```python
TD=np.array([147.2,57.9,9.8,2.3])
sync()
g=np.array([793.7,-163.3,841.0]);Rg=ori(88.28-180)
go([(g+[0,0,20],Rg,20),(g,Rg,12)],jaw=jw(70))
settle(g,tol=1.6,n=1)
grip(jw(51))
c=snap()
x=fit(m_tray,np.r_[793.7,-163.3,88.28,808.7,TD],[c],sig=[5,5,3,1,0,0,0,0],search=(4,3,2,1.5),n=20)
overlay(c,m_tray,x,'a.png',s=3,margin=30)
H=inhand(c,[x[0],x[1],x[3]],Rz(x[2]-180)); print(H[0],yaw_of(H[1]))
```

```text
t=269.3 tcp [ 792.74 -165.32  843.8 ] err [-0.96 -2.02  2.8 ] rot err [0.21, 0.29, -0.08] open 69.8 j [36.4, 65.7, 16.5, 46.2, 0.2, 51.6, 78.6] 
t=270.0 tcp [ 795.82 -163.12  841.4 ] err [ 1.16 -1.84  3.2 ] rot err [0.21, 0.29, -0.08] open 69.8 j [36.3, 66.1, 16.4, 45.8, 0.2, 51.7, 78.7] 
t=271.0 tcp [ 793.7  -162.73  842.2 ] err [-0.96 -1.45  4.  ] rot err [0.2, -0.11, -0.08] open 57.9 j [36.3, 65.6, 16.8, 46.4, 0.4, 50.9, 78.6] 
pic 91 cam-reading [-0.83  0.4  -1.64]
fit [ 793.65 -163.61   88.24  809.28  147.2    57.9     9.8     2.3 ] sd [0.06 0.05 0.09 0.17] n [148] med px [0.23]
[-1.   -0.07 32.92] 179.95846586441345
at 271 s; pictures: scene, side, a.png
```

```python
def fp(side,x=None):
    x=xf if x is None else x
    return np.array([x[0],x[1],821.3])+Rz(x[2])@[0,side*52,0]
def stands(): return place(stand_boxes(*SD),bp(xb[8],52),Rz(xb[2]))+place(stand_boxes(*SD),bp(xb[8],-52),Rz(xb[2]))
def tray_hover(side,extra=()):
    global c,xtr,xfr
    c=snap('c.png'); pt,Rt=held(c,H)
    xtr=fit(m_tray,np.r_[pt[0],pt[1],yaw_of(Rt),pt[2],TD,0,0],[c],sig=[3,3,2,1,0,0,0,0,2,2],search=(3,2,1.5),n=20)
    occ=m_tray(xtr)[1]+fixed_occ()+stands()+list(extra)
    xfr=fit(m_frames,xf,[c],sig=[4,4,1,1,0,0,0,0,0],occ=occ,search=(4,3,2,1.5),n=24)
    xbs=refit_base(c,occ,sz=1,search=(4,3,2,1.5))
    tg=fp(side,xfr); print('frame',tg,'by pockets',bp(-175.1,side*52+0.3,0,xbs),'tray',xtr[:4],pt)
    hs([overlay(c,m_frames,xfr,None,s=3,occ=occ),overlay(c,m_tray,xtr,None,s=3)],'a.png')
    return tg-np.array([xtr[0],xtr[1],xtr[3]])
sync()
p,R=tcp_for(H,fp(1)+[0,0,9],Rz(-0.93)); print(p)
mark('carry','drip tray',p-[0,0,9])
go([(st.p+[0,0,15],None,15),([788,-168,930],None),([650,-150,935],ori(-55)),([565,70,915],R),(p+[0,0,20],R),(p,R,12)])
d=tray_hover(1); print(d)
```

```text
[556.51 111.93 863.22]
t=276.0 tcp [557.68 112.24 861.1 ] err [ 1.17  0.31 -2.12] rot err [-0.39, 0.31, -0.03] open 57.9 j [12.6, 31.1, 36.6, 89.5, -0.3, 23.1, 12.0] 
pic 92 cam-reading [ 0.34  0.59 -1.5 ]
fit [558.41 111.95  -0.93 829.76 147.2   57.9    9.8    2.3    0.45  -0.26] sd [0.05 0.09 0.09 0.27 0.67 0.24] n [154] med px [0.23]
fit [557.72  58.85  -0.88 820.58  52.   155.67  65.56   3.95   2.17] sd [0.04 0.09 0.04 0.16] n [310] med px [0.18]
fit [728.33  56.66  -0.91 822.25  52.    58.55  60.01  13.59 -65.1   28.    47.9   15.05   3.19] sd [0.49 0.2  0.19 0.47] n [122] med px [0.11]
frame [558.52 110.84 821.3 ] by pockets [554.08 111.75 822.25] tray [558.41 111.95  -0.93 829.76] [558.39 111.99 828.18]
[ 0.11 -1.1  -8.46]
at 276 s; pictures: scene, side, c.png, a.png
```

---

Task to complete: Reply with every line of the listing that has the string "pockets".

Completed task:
    tg=fp(side,xfr); print('frame',tg,'by pockets',bp(-175.1,side*52+0.3,0,xbs),'tray',xtr[:4],pt)
frame [558.52 110.84 821.3 ] by pockets [554.08 111.75 822.25] tray [558.41 111.95  -0.93 829.76] [558.39 111.99 828.18]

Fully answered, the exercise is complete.